From my perspective, even though the pandemic is a major catastrophe, there are some silver linings. One of them is that now many smart students and their parents are starting to ask questions about elite institutions of higher education.
Now that Harvard has gone online, for the time being, in theory every student could attend their online lectures. So, Harvard is no longer limited to Harvard students. Therefore, in principle, every student could do the online homework assignments and take the online tests Harvard students take. If you are not a Harvard student, you would need to find someone at another school to grade these assignments and tests, but that seems doable. You wouldn’t be able to meeting one-on-one with Harvard faculty, but the faculty at the school you do attend could meet with you.

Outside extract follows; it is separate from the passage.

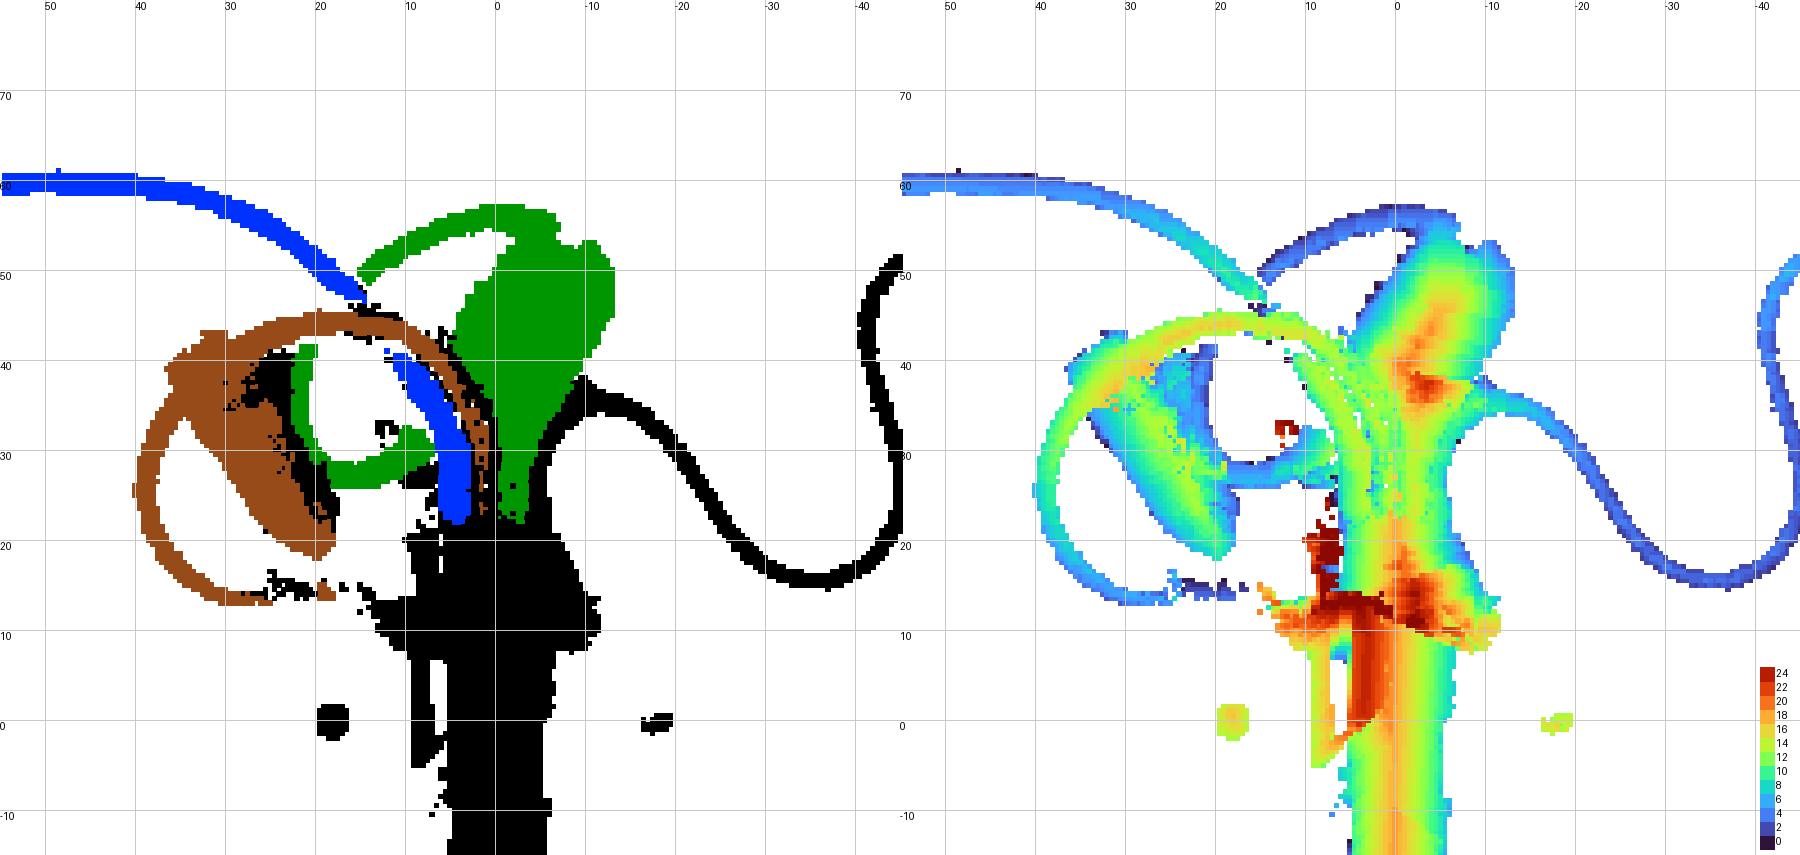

In fact, if they don’t have to spend time preparing and delivering lectures, they would have more time to meet with you.
So, if your online education is very similar to that of Harvard students, would your degree from some other school be approximately the same. If not, why not?
This article talks mostly about the problems facing low-income Harvard students now that their school has switched to online education. Many of their problems have to do with getting access to housing, food, and health care. But, aside from these important issues, this article also talks briefly about why low-income Harvard students are feeling short-changed now that Harvard has gone online.
As it turns out, one of the important benefits of actually going to Harvard is social. As the article points out: “Life on Harvard’s campus was meant to offer students the possibility of forming relationships with well-connected peers and professors, a social environment that could multiply opportunities. Now, the experience has narrowed into what is possible through a computer screen.”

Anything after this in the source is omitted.